Hours after President Donald Trump delivered a speech Monday afternoon at the White House touting his administration’s environmental record, U.S. Secretary of Energy Rick Perry appeared on Fox News to defend the president and push back on his far-left critics.
The discussion began with Fox News host Martha MacCallum haranguing the former Texas governor about the president’s otherwise non-controversial decision to talk up his administration’s environmental record.
“The fact that the president was even giving a speech on the environment raised a lot of eyebrows and had sort of critics going, ‘Really? We don’t think this is really a priority for the administration.’ What do you say?” she said.
Listen to his reply below, via FNC’S “The Story with Martha MacCallum“:
“I’m always amazed that people would say that,” Perry replied. “This president does care about the environment, and he’s doing something about it.”
“When you think about the clean energy that America is delivering around the world — whether it’s in the form of liquefied natural gas [aka FREEDOM GAS], or whether it’s in our renewable technologies, whether it’s in our nuclear energy technology going around the world — we are displacing literally tons and tons of old, dirty-burning gas emissions and coal emissions in Europe and replacing them with clean-burning natural gas.”
“The president has got a great story to tell, not to mention the jobs that get created and the wealth, and the quality of life that comes with that,” he added. “I don’t find it odd at all that President Trump is talking about the environment, talking about the economy.”
Criticism against the Trump administration tends to revolve around the president’s decision two years ago to withdraw the United States from the so-called Paris climate-change accord. But as the president himself noted during his speech earlier Monday, the U.S. has and continues to lead on environmental issues despite this withdrawal.
“Every single one of the signatories to the Paris Climate Accord lags behind America in overall emissions reductions. Who would think that is possible?” he said.
MacCallum did not appear convinced.
“He definitely has a different approach,” she replied to Perry. “I think the EPA under President Obama was criticized for being too aggressive in terms of increasing regulations that businesses felt were unfair in many cases, and you all have worked to roll those back.”
“The EPA isn’t even an agency that we hear a lot about in the Trump presidency. We haven’t heard from you a lot on this front, why is that?”
Her suggestion appeared to be that, because Trump’s Environmental Protection Agency doesn’t spend as much time drawing attention to itself like Obama’s did, it must not be busy getting things done.
“Frankly, the EPA shouldn’t be heard from, when I think about it,” Perry replied. “This ought to be an agency that’s out there doing its work, getting rid of the regulations that are stopping businesses from getting done what they need to do, and putting practices in place that help clean up the environment.”

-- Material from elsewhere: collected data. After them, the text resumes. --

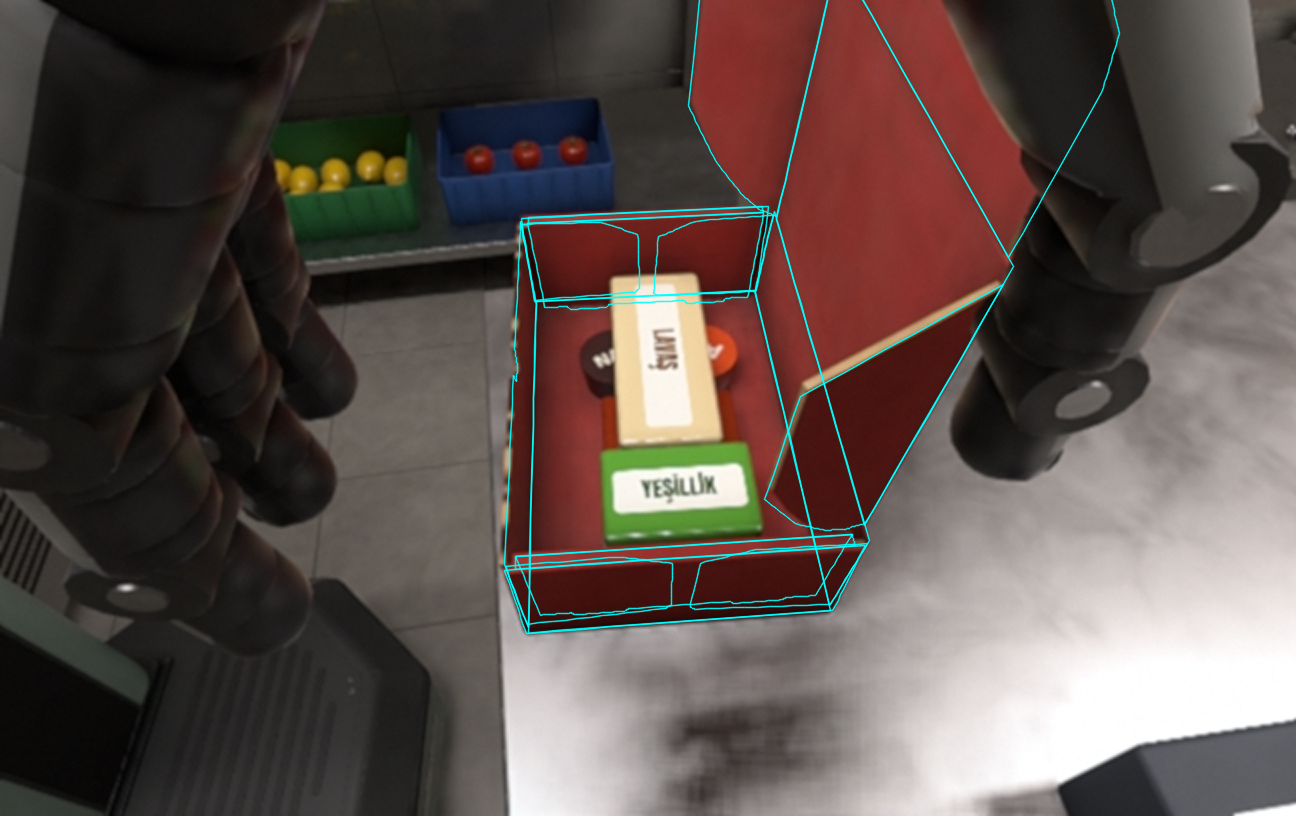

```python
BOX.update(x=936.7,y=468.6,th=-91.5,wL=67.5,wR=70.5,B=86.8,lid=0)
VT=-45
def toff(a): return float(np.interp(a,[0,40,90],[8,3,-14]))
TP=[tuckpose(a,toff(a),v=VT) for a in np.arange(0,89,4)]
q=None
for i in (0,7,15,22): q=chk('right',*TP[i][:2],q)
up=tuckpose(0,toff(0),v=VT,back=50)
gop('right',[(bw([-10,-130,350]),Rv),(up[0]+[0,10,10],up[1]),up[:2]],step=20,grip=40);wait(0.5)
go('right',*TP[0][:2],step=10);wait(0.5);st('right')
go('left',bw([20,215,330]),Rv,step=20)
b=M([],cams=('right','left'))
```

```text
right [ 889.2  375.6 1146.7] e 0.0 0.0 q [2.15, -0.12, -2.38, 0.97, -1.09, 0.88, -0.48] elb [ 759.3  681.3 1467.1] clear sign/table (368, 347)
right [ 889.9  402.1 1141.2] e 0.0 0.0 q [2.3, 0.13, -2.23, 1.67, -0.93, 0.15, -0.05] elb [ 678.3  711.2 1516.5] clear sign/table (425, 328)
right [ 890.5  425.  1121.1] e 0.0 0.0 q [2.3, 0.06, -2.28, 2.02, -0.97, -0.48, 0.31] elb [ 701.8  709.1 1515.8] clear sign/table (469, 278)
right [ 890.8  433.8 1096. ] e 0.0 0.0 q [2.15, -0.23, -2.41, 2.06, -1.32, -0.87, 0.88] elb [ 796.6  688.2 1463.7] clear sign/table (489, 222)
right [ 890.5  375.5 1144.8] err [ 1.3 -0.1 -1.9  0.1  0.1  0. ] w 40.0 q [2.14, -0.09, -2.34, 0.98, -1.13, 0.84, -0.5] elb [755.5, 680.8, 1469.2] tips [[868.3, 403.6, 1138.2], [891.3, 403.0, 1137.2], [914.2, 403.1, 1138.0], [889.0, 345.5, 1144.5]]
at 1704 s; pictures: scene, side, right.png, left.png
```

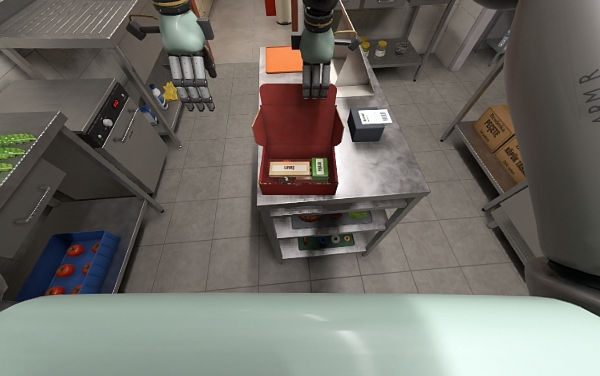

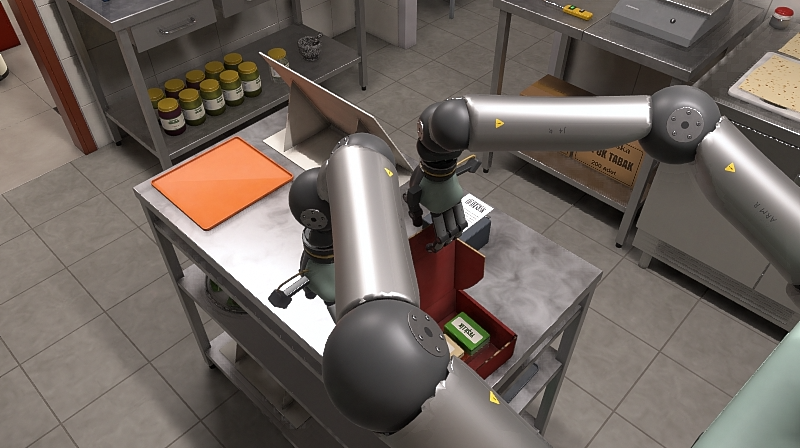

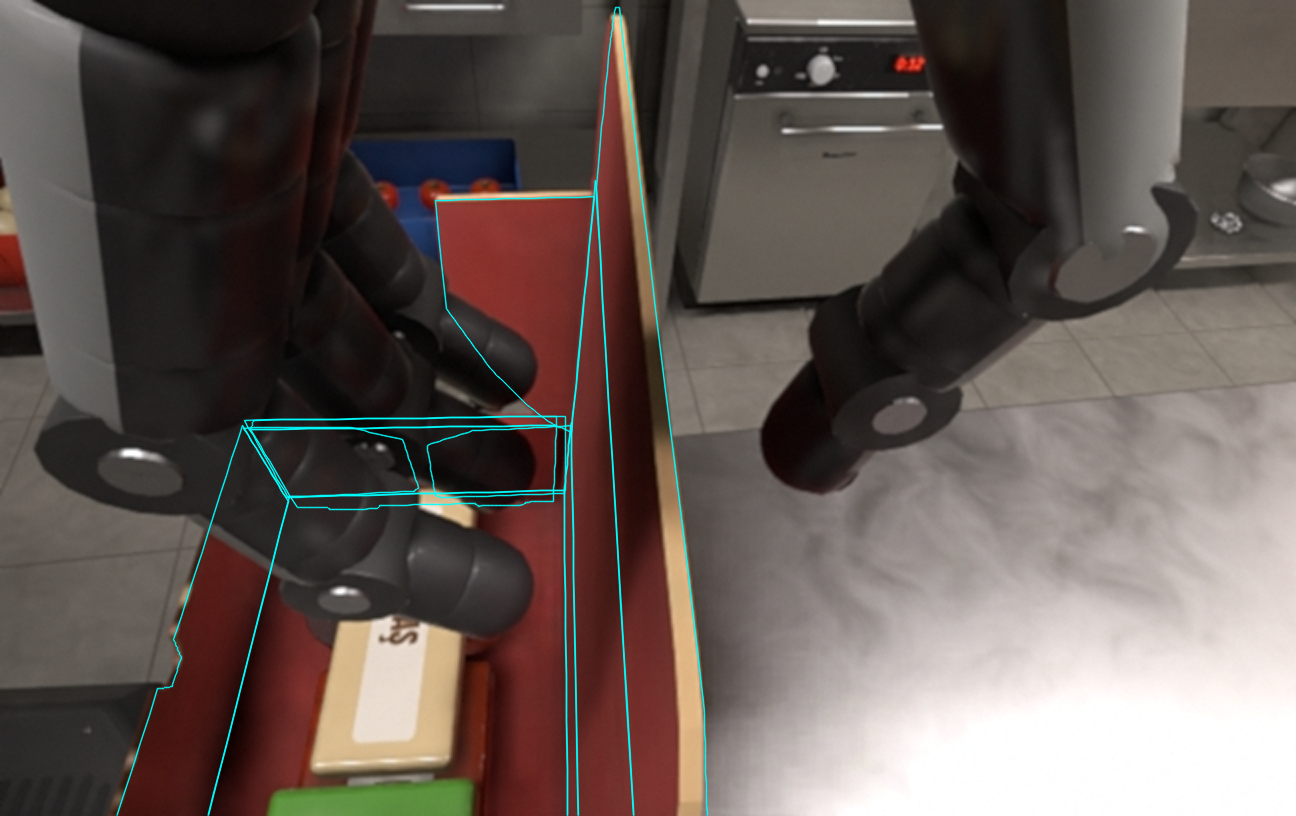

That, more specifically, “help clean up the environment” without simultaneously destroying the economy. The left’s endless exasperation with conservatives stems in part from the right’s refusal to sacrifice the economy at the altar of radical environmentalism.
Not to suggest that radical environmentalism would make the air and water cleaner. That’s false. Take socialist Congresswoman Alexandria Ocasio-Cortez’s Green New Deal. Besides bankrupting the country, the radical plan would also reportedly spur “significant environmental damage.”
Meanwhile, Trump’s policies — while not necessarily curing America’s environment of all its problems — have certainly not been damaging it, let alone the economy.
“America is leading the world in the reduction of energy-related emissions. That’s a great story. It’s one that we ought to be parroting and talking about and being quite proud of,” Perry added.
And the president has achieved this without sacrificing the economy.
“The United States does not have to sacrifice our own jobs to lead the world on the environment. … While we’re focused on practical solutions, more than 100 Democrats in Congress now support the so-called Green New Deal,” Trump said in his speech Monday.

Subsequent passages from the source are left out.